In TIAA Global Investments LLC, et al. v. One Astoria Square, LLC, et al., Index No. 652907/2012 (Sup. Court, N.Y. County) (Decision and Order, Hon. Anil C. Singh, J.S.C. February 22, 2016), an owner and purchaser of a large multi-unit building complex sued the seller for alleged fraud and intentional misrepresentation. Among other things, the plaintiff purchaser alleged that the defendant seller had sought to conceal a latent building defect concerning air infiltration and widespread tenant complaints regarding that defect. The plaintiff sought email evidence from the defendant seller regarding this alleged active concealment, but defendant maintained that it was its normal course of business to delete all emails after they were reviewed and addressed. The defendant seller also maintained that it had not been asked to maintain a litigation hold at the time of the email deletions, and its expert confirmed that the destroyed emails were not retrievable from Yahoo at any time after seven days post-deletion.

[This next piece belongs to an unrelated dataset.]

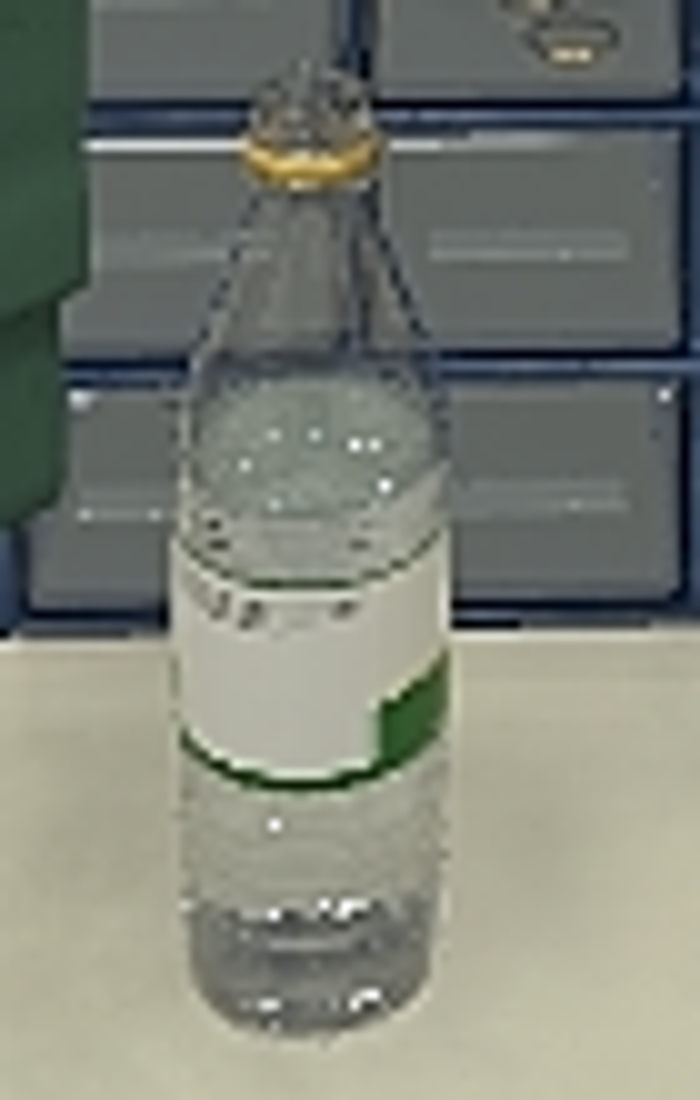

The Court reasoned that the email deletions were intentional but not necessarily in bad faith. There was no evidence showing malice. However, the Court also reasoned that the seller defendant had reason to preserve emails, at relevant times, when it received information about the tenant complaints. Thus, the Court found the email deletions to be negligent conduct, in light of the seller's knowledge of the complaints, but not reckless or grossly negligent. As such, the Court determined that striking of defendant seller's pleadings was uncalled for, and that a less drastic remedy should be implemented.

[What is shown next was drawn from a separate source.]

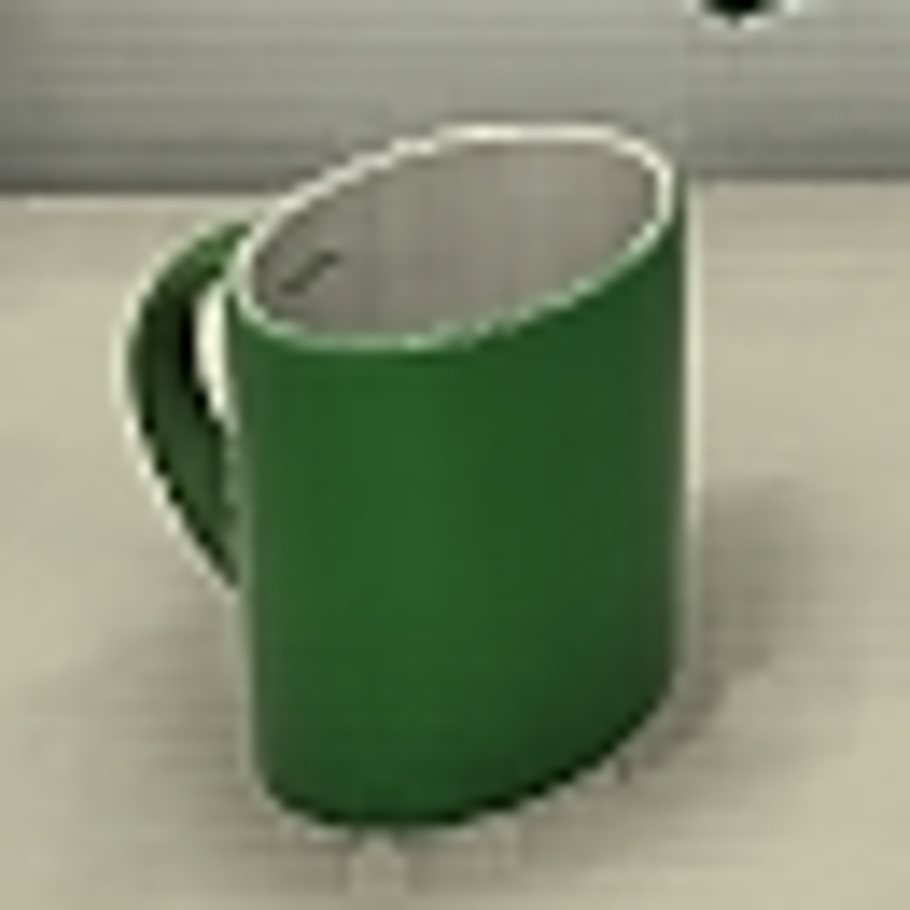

The Court thus held that plaintiff would be permitted an adverse inference charge against defendant seller at trial. An adverse inference charge is generally an instruction that a judge gives to the jury, directing that, where evidence is unavailable, the jury may infer that this unavailable evidence was unfavorable to the party that should have, or at some point did have, possession of that evidence.

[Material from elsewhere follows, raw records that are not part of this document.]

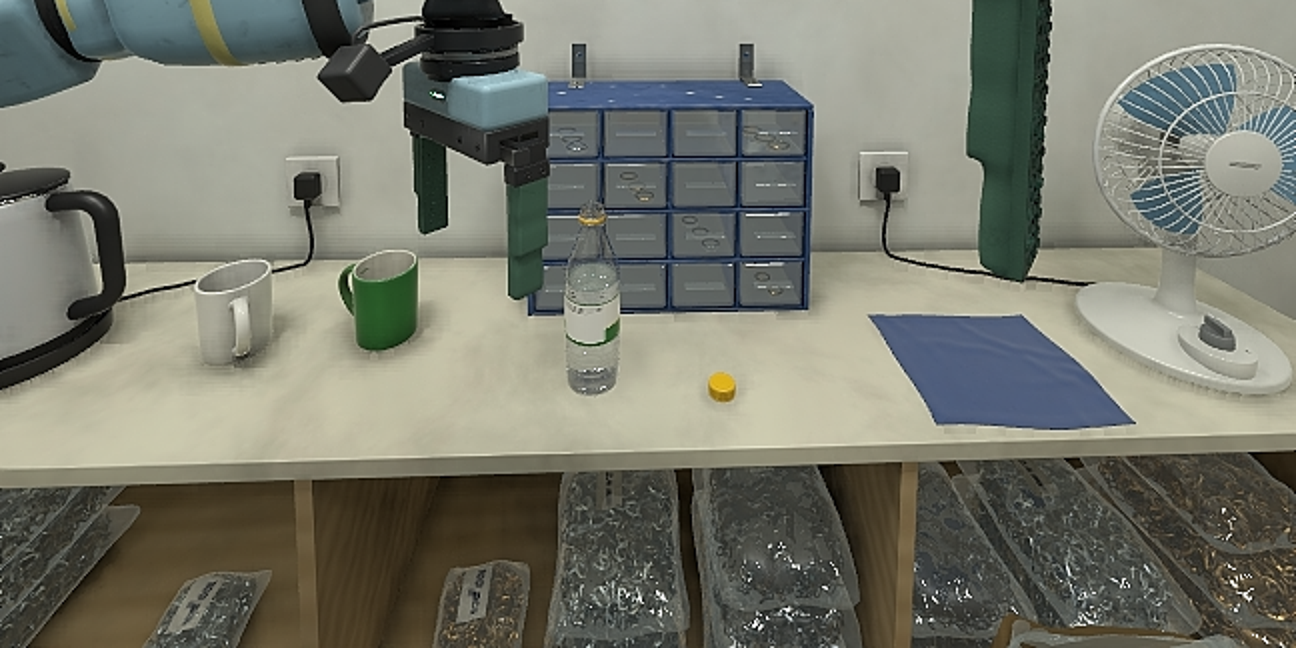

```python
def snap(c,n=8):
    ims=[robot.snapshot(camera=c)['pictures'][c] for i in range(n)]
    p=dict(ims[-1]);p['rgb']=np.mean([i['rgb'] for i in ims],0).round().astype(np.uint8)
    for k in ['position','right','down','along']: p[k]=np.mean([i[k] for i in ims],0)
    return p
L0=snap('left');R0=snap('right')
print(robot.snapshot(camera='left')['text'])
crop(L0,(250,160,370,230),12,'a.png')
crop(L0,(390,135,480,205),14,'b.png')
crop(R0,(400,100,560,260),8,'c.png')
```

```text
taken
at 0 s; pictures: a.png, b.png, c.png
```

The Court's holding was based on the following additional key reasoning. The email evidence sought was clearly relevant to plaintiff's claim, but, on the other hand, significant prejudice against plaintiff was unlikely. The missing emails would not deprive plaintiff of the ability to establish its case. And, instead, with the tenant emails and complaints already in plaintiff's possession, the deleted emails would merely be cumulative. As such, the Court found an adverse inference charge to be the most appropriate remedy, in lieu of striking of pleadings, imposition of fees, or preclusion.